FREUD. love, MoMA

Bella, 1987

The Museum of Modern Art‘s website is really quite full of interesting stuff!  Granted, I’m not a gigantic fan of all their infamous “modern” content, but it’s really fascinating to see how technologically savvy museums have become.  There are a load of different interactive multimedia channels on the site (whoa), and I immediately zoomed in on the one featuring Lucien Freud‘s etching and paintings.

Not only does the site feature some fantastic reproductions of his works, there are photos of Freud himself at work! It’s always nice to see the eyes behind the creation.  The MoMA includes a few little chapters or sections to divide the images, each with a brief description, a couple quotes from the artist, AND a short audio recording of Freud speaking about the topic.

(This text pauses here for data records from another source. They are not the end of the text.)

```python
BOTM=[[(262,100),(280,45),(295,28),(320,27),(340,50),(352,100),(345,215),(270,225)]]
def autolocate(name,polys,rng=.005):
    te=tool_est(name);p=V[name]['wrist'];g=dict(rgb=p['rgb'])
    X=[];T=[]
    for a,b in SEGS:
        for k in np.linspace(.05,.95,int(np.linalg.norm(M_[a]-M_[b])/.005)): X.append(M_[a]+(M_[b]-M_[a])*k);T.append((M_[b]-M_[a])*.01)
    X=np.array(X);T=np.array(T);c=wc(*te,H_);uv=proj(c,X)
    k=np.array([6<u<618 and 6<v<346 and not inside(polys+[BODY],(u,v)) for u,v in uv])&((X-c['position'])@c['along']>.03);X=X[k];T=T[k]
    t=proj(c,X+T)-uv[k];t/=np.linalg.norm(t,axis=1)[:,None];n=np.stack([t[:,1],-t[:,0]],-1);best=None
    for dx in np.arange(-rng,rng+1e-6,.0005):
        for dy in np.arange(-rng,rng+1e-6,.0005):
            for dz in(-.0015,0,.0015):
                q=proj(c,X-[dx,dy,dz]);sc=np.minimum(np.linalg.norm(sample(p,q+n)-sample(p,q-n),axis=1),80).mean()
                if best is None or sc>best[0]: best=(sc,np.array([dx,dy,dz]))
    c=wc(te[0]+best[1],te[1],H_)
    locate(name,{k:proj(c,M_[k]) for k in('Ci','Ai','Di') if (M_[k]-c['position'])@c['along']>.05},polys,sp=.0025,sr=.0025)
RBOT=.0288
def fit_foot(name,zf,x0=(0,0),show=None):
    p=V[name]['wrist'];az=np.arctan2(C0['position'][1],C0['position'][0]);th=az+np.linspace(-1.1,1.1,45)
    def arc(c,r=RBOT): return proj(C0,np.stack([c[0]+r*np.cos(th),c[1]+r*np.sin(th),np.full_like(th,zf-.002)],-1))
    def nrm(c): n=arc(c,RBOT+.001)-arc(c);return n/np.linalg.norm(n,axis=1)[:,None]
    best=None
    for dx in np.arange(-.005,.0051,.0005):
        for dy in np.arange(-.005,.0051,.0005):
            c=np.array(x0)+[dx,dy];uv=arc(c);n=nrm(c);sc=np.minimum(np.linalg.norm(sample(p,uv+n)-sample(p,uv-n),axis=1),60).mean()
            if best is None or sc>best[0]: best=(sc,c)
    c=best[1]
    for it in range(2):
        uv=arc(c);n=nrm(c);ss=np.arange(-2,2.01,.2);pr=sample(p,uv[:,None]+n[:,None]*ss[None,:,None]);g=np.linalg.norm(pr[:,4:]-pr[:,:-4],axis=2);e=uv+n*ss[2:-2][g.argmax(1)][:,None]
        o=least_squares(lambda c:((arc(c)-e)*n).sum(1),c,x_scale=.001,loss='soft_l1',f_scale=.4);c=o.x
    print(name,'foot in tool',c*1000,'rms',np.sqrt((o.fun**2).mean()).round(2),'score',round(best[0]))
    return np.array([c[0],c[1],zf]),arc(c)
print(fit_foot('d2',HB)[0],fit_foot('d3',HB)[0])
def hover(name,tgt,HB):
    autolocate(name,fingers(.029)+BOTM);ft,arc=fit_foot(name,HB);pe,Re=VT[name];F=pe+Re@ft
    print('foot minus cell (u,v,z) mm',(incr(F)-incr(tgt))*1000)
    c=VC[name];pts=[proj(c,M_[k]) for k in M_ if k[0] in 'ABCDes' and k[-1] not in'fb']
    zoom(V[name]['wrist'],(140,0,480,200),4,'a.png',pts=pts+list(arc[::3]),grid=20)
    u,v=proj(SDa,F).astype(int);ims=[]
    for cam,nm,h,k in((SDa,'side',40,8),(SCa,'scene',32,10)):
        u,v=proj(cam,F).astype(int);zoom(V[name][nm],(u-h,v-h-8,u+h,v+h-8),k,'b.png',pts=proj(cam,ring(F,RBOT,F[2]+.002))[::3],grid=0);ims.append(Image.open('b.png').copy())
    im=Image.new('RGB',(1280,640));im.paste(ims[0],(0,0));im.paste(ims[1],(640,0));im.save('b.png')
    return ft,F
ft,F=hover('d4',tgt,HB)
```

Overall, I really adore Freud’s work.  There is such movement in every inch of the body! Every face is a landscape.  The excitement of his brushstrokes, contrast of skin tones, and the odd angles of observation make even a simple portrait something fascinating. My favorite pieces are those in which he approaches the background with as much care as the foreground. That isn’t to say that the background has the same amount of detail but that he considers it with the foreground.  In some works, the background is blank, and the subject seems to be floating in space.  Or the texture behind the figure is so simple and abandoned that it sticks out as being entirely separate from the subject.  Suddenly, there are two paintings in one frame (or two frames of mind in one painting).  Yet, even when this occurs, there remains significant value in the painting, because he so successfully transfers his own fascination with bodily contours to viewer.  Beautiful!